Her point extended beyond representation. There is, she insisted, a whole life that happens after what people assume is the best part. Most of the culture acts as though aging is something to endure rather than experience. Moraes borrowed a term from writer and playwright Mario Prata—"envelhecência," a play on the Portuguese word for aging that suggests something more dynamic, more alive. She embraced it as a description of where she is now.

"It's beautiful to know yourself," she said. "There's enormous pleasure in continuing to throw yourself into the game of life, but doing it while knowing yourself." She spoke of maturity as a kind of freedom, one that comes not from youth's false confidence but from actual understanding. The alternative, she suggested, quoting Raul Seixas's song "Ouro de Tolo," is to sit on the couch waiting for death to arrive, mouth open, teeth showing, passive and afraid.

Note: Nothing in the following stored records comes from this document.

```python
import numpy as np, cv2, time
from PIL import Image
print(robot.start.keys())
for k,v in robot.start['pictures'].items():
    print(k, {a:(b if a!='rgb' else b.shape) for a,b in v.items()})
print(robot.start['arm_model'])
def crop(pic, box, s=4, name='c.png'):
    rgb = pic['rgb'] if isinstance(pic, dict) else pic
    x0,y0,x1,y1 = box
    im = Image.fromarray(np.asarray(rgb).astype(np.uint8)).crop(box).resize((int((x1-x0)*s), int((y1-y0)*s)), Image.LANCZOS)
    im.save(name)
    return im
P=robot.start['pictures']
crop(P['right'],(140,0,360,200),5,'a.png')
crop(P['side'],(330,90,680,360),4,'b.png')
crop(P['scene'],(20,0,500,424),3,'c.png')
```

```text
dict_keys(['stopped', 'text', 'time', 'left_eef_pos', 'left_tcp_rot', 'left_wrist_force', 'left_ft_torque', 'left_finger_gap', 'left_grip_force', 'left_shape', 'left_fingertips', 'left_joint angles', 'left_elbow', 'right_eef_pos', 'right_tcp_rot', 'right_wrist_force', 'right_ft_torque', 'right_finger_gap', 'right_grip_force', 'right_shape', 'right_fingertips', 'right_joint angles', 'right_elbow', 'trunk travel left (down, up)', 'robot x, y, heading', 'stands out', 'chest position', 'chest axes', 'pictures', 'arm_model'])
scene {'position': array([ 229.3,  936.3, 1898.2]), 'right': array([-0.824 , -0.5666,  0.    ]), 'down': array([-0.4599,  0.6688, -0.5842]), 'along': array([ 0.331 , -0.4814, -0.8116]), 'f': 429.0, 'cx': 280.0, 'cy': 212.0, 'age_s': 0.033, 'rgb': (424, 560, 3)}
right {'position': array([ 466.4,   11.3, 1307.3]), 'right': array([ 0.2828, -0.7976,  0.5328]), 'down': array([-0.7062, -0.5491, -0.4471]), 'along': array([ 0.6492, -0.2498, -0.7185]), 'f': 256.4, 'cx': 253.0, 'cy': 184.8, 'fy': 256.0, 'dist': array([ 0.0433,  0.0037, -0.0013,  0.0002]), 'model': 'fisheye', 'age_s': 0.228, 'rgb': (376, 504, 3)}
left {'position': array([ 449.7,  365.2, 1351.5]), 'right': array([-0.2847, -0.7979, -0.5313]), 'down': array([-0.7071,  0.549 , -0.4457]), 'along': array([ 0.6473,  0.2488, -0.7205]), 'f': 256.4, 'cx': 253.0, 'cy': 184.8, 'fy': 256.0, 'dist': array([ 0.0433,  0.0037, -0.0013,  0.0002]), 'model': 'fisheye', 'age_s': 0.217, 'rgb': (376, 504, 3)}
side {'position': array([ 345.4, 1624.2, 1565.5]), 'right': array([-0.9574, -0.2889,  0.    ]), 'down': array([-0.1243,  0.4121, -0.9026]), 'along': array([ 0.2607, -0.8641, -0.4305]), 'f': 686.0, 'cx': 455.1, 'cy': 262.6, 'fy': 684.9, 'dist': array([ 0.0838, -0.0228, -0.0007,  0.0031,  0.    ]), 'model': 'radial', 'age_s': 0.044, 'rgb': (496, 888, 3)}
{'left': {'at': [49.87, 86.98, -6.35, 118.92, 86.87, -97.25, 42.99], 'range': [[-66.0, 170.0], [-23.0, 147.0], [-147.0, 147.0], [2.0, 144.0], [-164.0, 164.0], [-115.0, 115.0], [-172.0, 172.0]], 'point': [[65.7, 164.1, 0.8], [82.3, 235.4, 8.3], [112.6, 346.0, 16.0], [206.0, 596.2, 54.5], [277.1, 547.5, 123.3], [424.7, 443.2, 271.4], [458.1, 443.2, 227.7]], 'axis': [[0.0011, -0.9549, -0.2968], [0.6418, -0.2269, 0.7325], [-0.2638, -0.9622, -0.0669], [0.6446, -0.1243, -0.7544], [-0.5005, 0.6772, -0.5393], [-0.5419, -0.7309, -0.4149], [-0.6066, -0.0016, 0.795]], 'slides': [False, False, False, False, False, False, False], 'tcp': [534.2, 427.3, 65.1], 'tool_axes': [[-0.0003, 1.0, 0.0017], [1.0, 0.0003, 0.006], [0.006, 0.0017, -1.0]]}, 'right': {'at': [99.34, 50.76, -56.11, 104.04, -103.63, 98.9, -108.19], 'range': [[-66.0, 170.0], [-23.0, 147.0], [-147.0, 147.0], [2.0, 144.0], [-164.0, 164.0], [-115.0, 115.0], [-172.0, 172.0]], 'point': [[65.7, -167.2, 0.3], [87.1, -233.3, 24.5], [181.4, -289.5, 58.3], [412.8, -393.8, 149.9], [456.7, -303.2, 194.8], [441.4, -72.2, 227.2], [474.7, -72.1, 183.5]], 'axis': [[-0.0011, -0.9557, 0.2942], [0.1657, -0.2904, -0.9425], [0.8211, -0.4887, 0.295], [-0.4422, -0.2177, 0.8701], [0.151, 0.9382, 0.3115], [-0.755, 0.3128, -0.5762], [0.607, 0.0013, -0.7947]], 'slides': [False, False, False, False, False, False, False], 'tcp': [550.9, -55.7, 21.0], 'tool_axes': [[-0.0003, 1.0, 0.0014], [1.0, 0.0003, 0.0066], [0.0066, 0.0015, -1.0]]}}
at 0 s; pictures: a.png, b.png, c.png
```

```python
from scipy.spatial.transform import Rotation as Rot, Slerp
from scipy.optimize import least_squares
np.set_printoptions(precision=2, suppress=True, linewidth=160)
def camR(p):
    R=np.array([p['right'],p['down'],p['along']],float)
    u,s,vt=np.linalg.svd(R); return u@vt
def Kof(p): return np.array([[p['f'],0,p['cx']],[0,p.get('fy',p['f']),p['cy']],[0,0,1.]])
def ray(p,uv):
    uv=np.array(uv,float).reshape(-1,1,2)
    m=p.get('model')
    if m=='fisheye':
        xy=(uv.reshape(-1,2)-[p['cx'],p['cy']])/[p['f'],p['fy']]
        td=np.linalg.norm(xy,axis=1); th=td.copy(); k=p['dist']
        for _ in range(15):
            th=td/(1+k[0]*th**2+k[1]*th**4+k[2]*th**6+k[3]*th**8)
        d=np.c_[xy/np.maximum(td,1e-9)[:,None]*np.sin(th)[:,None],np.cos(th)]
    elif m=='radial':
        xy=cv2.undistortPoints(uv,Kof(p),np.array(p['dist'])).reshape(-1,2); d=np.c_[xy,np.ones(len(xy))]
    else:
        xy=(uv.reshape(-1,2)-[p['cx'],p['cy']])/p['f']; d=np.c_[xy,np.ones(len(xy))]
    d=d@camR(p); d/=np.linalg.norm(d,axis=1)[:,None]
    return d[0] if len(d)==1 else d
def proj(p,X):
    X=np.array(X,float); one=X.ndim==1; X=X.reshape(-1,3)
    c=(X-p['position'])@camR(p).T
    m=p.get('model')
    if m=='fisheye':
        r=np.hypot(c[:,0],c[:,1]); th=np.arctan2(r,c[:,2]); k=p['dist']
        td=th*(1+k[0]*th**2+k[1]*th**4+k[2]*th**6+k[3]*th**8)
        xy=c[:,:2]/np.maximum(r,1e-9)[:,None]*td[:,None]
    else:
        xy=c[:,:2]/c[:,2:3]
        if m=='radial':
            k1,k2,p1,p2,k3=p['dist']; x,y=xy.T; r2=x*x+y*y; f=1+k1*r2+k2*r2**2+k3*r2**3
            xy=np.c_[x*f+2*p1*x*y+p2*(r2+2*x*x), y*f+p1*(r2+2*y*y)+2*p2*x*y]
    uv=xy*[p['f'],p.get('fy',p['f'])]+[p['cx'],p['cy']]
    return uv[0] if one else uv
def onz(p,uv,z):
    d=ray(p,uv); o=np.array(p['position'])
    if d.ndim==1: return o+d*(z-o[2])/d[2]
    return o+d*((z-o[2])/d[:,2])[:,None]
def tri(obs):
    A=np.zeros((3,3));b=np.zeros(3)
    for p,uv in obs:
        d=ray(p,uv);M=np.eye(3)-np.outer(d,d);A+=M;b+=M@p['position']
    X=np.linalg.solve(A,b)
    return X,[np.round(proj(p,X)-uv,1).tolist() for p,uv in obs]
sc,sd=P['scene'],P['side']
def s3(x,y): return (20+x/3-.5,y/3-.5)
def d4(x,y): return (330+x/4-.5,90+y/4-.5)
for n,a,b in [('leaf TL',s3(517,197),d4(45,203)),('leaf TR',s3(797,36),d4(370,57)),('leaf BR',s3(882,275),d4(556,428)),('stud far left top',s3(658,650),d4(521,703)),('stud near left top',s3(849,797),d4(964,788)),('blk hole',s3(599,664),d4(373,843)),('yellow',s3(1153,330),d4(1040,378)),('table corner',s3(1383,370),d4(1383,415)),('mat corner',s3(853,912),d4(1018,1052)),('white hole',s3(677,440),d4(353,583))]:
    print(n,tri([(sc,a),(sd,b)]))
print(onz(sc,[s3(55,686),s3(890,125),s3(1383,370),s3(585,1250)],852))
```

Moraes approached ageism with humor—as she approaches most things in life, she noted. But the humor didn't soften the seriousness of her argument. The entertainment industry's treatment of aging actors reflects a broader cultural failure to imagine vitality, sexuality, and purpose in the second half of life. She was grateful to be alive, she said, with so much energy still coursing through her. That gratitude, earned through illness and recovery, gave her words a particular weight. She wasn't theorizing about aging. She was living it, and insisting that others pay attention.

It's a privilege to know your own body, to know where and how it feels good. When you're young, you find yourself ugly, you criticize yourself, you suffer to have sex. In maturity, you surf more.
— Drica Moraes
We need real stories, powerful stories, with age diversity too. There is so much life after what people think is the best part of life.
— Drica Moraes
A Conversa do Hearth Outra perspectiva sobre a história
Inventor

You survived leukemia and a bone marrow transplant. How does that history sit alongside what you're saying about sexual pleasure now?

Model

It's not separate from it. When you face your own mortality that directly, you stop wasting energy on shame or self-criticism. Your body becomes less of an enemy and more of a miracle. That changes everything.

Inventor

You mentioned the plural—multiple partners. Is that a deliberate statement about aging and sexuality?

Model

It's about refusing the narrative that desire ends, or that it should be contained in one narrow way. Maturity gives you permission to be honest about what you actually want.

Inventor

The industry criticism seems to cut deeper than just casting. What's really at stake?

Model

It's about whether society believes older people have interior lives worth telling. If we only show aging as decline, we rob people of permission to imagine their own futures differently.

Inventor

You borrowed the word "envelhecência" from Mario Prata. Why did that term matter to you?

Model

Because it suggests aging as something active, something you're doing, not something being done to you. It's a small linguistic shift that changes everything about how you inhabit the experience.

Inventor

What would you say to someone your age who feels like their best years are behind them?

Model

I'd say your best years are the ones you're actually awake for. And most people don't wake up until they stop performing for an audience that was never really watching anyway.